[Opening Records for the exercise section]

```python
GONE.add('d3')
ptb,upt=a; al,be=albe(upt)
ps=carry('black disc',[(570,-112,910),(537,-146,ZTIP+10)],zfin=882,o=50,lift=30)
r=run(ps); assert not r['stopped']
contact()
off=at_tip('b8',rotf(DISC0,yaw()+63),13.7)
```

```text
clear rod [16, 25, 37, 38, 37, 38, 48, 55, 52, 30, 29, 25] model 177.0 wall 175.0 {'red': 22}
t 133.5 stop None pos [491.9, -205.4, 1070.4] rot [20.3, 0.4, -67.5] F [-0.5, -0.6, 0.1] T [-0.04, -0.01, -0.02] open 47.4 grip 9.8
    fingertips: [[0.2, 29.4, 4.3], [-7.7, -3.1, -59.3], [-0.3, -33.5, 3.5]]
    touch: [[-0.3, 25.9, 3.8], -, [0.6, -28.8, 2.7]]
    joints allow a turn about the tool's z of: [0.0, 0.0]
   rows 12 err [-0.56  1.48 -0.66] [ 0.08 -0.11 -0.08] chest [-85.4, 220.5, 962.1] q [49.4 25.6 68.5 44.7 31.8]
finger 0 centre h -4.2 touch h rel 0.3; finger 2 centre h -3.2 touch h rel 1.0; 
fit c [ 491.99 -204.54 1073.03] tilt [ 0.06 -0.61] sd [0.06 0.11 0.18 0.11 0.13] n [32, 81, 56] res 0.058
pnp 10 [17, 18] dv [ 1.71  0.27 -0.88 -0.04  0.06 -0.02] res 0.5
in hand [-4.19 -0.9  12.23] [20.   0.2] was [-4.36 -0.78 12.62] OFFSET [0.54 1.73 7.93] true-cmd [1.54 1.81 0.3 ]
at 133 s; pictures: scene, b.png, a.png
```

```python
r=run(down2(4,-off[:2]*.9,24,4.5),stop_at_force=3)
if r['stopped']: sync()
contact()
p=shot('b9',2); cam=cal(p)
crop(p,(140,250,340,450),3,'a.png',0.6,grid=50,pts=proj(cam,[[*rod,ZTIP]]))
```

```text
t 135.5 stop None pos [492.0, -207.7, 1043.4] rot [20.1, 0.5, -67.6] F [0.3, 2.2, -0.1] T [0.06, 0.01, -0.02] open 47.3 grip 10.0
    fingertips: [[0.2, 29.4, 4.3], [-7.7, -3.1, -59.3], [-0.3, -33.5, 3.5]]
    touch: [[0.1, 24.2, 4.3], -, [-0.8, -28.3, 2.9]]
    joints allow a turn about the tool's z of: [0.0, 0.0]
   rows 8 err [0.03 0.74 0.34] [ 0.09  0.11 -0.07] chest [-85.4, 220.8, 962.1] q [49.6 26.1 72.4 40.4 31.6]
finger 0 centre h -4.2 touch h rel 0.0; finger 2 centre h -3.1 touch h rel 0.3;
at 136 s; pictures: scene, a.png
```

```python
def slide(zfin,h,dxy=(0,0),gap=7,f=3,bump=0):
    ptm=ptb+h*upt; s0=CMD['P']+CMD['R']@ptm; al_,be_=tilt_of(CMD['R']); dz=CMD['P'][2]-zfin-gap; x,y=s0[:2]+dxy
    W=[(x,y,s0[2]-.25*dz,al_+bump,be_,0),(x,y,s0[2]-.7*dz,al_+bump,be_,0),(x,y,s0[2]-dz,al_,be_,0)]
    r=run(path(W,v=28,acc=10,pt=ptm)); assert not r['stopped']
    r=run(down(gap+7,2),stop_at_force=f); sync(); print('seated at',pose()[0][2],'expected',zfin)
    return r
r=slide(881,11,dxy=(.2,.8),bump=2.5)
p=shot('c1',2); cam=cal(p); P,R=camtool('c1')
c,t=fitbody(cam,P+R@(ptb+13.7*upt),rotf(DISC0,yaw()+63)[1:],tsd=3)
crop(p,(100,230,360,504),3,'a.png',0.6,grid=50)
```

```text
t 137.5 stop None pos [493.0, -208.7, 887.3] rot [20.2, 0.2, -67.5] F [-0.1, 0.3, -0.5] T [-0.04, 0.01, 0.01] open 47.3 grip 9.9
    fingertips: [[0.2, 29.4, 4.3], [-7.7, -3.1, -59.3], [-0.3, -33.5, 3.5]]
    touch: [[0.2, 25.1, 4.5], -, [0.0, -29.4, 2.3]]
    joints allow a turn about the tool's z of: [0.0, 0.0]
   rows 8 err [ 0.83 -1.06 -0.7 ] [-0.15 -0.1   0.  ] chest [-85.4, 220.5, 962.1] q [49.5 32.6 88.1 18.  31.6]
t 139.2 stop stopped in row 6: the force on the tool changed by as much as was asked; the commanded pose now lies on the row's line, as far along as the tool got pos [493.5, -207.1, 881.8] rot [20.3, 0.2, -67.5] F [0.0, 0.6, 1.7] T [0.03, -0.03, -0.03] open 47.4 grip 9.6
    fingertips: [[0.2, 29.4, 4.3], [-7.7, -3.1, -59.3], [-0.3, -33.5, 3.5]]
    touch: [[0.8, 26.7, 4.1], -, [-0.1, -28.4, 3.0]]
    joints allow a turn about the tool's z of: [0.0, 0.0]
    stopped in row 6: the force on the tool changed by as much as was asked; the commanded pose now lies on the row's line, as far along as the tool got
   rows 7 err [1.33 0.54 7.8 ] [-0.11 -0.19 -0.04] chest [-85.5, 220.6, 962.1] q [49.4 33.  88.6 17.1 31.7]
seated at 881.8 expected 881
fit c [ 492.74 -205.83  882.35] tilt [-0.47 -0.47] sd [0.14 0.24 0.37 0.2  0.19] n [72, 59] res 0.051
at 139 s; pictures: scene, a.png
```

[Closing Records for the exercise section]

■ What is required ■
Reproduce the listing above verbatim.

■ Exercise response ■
```python
GONE.add('d3')
ptb,upt=a; al,be=albe(upt)
ps=carry('black disc',[(570,-112,910),(537,-146,ZTIP+10)],zfin=882,o=50,lift=30)
r=run(ps); assert not r['stopped']
contact()
off=at_tip('b8',rotf(DISC0,yaw()+63),13.7)
```

```text
clear rod [16, 25, 37, 38, 37, 38, 48, 55, 52, 30, 29, 25] model 177.0 wall 175.0 {'red': 22}
t 133.5 stop None pos [491.9, -205.4, 1070.4] rot [20.3, 0.4, -67.5] F [-0.5, -0.6, 0.1] T [-0.04, -0.01, -0.02] open 47.4 grip 9.8
    fingertips: [[0.2, 29.4, 4.3], [-7.7, -3.1, -59.3], [-0.3, -33.5, 3.5]]
    touch: [[-0.3, 25.9, 3.8], -, [0.6, -28.8, 2.7]]
    joints allow a turn about the tool's z of: [0.0, 0.0]
   rows 12 err [-0.56  1.48 -0.66] [ 0.08 -0.11 -0.08] chest [-85.4, 220.5, 962.1] q [49.4 25.6 68.5 44.7 31.8]
finger 0 centre h -4.2 touch h rel 0.3; finger 2 centre h -3.2 touch h rel 1.0; 
fit c [ 491.99 -204.54 1073.03] tilt [ 0.06 -0.61] sd [0.06 0.11 0.18 0.11 0.13] n [32, 81, 56] res 0.058
pnp 10 [17, 18] dv [ 1.71  0.27 -0.88 -0.04  0.06 -0.02] res 0.5
in hand [-4.19 -0.9  12.23] [20.   0.2] was [-4.36 -0.78 12.62] OFFSET [0.54 1.73 7.93] true-cmd [1.54 1.81 0.3 ]
at 133 s; pictures: scene, b.png, a.png
```

```python
r=run(down2(4,-off[:2]*.9,24,4.5),stop_at_force=3)
if r['stopped']: sync()
contact()
p=shot('b9',2); cam=cal(p)
crop(p,(140,250,340,450),3,'a.png',0.6,grid=50,pts=proj(cam,[[*rod,ZTIP]]))
```

```text
t 135.5 stop None pos [492.0, -207.7, 1043.4] rot [20.1, 0.5, -67.6] F [0.3, 2.2, -0.1] T [0.06, 0.01, -0.02] open 47.3 grip 10.0
    fingertips: [[0.2, 29.4, 4.3], [-7.7, -3.1, -59.3], [-0.3, -33.5, 3.5]]
    touch: [[0.1, 24.2, 4.3], -, [-0.8, -28.3, 2.9]]
    joints allow a turn about the tool's z of: [0.0, 0.0]
   rows 8 err [0.03 0.74 0.34] [ 0.09  0.11 -0.07] chest [-85.4, 220.8, 962.1] q [49.6 26.1 72.4 40.4 31.6]
finger 0 centre h -4.2 touch h rel 0.0; finger 2 centre h -3.1 touch h rel 0.3;
at 136 s; pictures: scene, a.png
```

```python
def slide(zfin,h,dxy=(0,0),gap=7,f=3,bump=0):
    ptm=ptb+h*upt; s0=CMD['P']+CMD['R']@ptm; al_,be_=tilt_of(CMD['R']); dz=CMD['P'][2]-zfin-gap; x,y=s0[:2]+dxy
    W=[(x,y,s0[2]-.25*dz,al_+bump,be_,0),(x,y,s0[2]-.7*dz,al_+bump,be_,0),(x,y,s0[2]-dz,al_,be_,0)]
    r=run(path(W,v=28,acc=10,pt=ptm)); assert not r['stopped']
    r=run(down(gap+7,2),stop_at_force=f); sync(); print('seated at',pose()[0][2],'expected',zfin)
    return r
r=slide(881,11,dxy=(.2,.8),bump=2.5)
p=shot('c1',2); cam=cal(p); P,R=camtool('c1')
c,t=fitbody(cam,P+R@(ptb+13.7*upt),rotf(DISC0,yaw()+63)[1:],tsd=3)
crop(p,(100,230,360,504),3,'a.png',0.6,grid=50)
```

```text
t 137.5 stop None pos [493.0, -208.7, 887.3] rot [20.2, 0.2, -67.5] F [-0.1, 0.3, -0.5] T [-0.04, 0.01, 0.01] open 47.3 grip 9.9
    fingertips: [[0.2, 29.4, 4.3], [-7.7, -3.1, -59.3], [-0.3, -33.5, 3.5]]
    touch: [[0.2, 25.1, 4.5], -, [0.0, -29.4, 2.3]]
    joints allow a turn about the tool's z of: [0.0, 0.0]
   rows 8 err [ 0.83 -1.06 -0.7 ] [-0.15 -0.1   0.  ] chest [-85.4, 220.5, 962.1] q [49.5 32.6 88.1 18.  31.6]
t 139.2 stop stopped in row 6: the force on the tool changed by as much as was asked; the commanded pose now lies on the row's line, as far along as the tool got pos [493.5, -207.1, 881.8] rot [20.3, 0.2, -67.5] F [0.0, 0.6, 1.7] T [0.03, -0.03, -0.03] open 47.4 grip 9.6
    fingertips: [[0.2, 29.4, 4.3], [-7.7, -3.1, -59.3], [-0.3, -33.5, 3.5]]
    touch: [[0.8, 26.7, 4.1], -, [-0.1, -28.4, 3.0]]
    joints allow a turn about the tool's z of: [0.0, 0.0]
    stopped in row 6: the force on the tool changed by as much as was asked; the commanded pose now lies on the row's line, as far along as the tool got
   rows 7 err [1.33 0.54 7.8 ] [-0.11 -0.19 -0.04] chest [-85.5, 220.6, 962.1] q [49.4 33.  88.6 17.1 31.7]
seated at 881.8 expected 881
fit c [ 492.74 -205.83  882.35] tilt [-0.47 -0.47] sd [0.14 0.24 0.37 0.2  0.19] n [72, 59] res 0.051
at 139 s; pictures: scene, a.png
```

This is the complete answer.